Aspects of one or more embodiments of the present disclosure relate to a display device, a method of manufacturing the same, and a head mounted display device.

A head mounted display device (HMD) is an image display device that is worn on a user's head in the form of glasses or helmets to form a focus at a close distance in front of the user's eyes. The head mounted display device may implement virtual reality (VR) and/or augmented reality (AR).

The head mounted display device magnifies an image displayed on a small display device by using a plurality of lenses, and displays the magnified image. Therefore, the display device applied to the head mounted display device needs to provide high-resolution images, for example, images with a resolution of 3000 PPI (Pixels Per Inch) or higher. To this end, an organic light emitting diode on silicon (OLEDoS), which is a high-resolution small organic light emitting display device, is used as the display device applied to the head mounted display device. The OLEDoS is an image display device in which an organic light emitting diode (OLED) is disposed on a semiconductor wafer substrate on which a complementary metal oxide semiconductor (CMOS) is disposed.

The above information disclosed in this Background section is for enhancement of understanding of the background of the present disclosure, and therefore, it may contain information that does not constitute prior art.

Embodiments of the present disclosure are directed to a micro-display device including a plurality of different single crystal semiconductor substrates, and a head mounted display device including the same.

Embodiments of the present disclosure are directed to a micro-display device including a heating line capable of transferring heat in a bonding process in which two different semiconductor substrates are connected to each other, and a method of manufacturing the same.

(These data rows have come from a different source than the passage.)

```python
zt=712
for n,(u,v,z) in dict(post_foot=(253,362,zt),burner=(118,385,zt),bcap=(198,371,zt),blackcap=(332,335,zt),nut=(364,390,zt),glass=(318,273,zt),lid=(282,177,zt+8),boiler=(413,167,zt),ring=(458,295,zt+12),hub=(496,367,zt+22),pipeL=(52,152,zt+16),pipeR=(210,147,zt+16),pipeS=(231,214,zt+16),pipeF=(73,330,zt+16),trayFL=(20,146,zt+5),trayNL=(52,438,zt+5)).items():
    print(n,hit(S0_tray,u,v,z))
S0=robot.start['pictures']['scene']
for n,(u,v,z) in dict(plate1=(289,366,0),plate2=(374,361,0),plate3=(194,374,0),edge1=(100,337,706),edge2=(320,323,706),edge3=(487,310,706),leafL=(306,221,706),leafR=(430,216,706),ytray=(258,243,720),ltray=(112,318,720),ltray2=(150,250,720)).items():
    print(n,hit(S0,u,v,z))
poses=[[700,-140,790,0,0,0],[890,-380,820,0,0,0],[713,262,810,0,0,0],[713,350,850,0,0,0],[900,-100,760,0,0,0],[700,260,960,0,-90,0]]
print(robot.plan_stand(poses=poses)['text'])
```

However, the aspects and features of embodiments of the present disclosure are not limited to those set forth herein. The above and other aspects and features of the present disclosure will become more apparent to those having ordinary skill in the art from the detailed description of the present disclosure given below with reference to the accompanying drawings.

According to one or more embodiments of the present disclosure, a display device includes: a first single crystal semiconductor substrate in which a plurality of first transistors is formed; a second single crystal semiconductor substrate on the first single crystal semiconductor substrate, and on which a display element layer that includes a plurality of light emitting elements is located; a connection wiring layer between the first single crystal semiconductor substrate and the second single crystal semiconductor substrate; a plurality of through holes in the second single crystal semiconductor substrate, and in which vias connected to connection lines of the connection wiring layer are located; a plurality of bonding pads on the first single crystal semiconductor substrate, the plurality of bonding pads being connected to the connection lines of the connection wiring layer and spaced from each other; and a heating line around the plurality of bonding pads, each of both ends of the plurality of bonding pads being connected to a heating contact portion.

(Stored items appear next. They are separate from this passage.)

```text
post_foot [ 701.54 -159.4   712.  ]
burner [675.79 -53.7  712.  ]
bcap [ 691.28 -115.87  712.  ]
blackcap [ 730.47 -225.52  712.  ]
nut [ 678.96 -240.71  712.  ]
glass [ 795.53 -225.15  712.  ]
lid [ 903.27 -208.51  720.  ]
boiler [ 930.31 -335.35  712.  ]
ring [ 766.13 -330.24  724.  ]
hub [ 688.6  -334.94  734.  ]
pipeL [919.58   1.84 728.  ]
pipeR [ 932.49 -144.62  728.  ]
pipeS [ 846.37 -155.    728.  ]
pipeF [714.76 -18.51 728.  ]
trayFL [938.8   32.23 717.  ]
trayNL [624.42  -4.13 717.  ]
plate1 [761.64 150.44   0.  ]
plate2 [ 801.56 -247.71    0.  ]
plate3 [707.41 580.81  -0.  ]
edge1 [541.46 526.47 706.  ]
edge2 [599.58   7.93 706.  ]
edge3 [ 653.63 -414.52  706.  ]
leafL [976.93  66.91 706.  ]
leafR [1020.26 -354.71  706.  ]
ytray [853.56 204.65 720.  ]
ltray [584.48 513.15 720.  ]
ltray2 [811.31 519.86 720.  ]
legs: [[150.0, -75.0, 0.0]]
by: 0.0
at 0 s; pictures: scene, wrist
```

The heating line does not overlap the plurality of bonding pads.

The heating line bypasses the bonding pads and surrounds at least a part of the plurality of bonding pads.

The heating line includes a plurality of heating lines, and the plurality of heating lines is spaced from the plurality of bonding pads.

The heating line overlaps the plurality of bonding pads.

The heating line has a plate shape and has a width greater than that of the plurality of bonding pads.

The heating line has a shape extending in one direction and is located across the plurality of bonding pads.

The display device further includes at least one semiconductor insulating layer on the first single crystal semiconductor substrate, wherein the plurality of bonding pads is on the at least one semiconductor insulating layer.

The at least one semiconductor insulating layer includes a plurality of semiconductor insulating layers, and wherein the heating line is between the plurality of semiconductor insulating layers.

The heating line is in the first single crystal semiconductor substrate.

The heating line is on the at least one semiconductor insulating layer and is at a same layer as the plurality of bonding pads.

The heating contact portion is connected to the heating line without being covered by the at least one semiconductor insulating layer.

A number of the plurality of bonding pads is equal to a number of the plurality of through holes in the second single crystal semiconductor substrate.

The plurality of through holes does not overlap the plurality of light emitting elements.

A plurality of second transistors electrically connected to the plurality of light emitting elements is formed in the first single crystal semiconductor substrate, wherein some of the plurality of through holes overlap the plurality of light emitting elements, and wherein a number of the plurality of bonding pads is greater than a number of the plurality of through holes overlapping the plurality of light emitting elements.

The display device further includes a passivation layer around the first single crystal semiconductor substrate and overlapping the second single crystal semiconductor substrate.

In a plan view, an area of the first single crystal semiconductor substrate is smaller than an area of the second single crystal semiconductor substrate.

The display device further includes a plurality of second transistors formed in the second single crystal semiconductor substrate, and a plurality of signal lines on the second single crystal semiconductor substrate and electrically connected to the first transistors through vias in the plurality of through holes.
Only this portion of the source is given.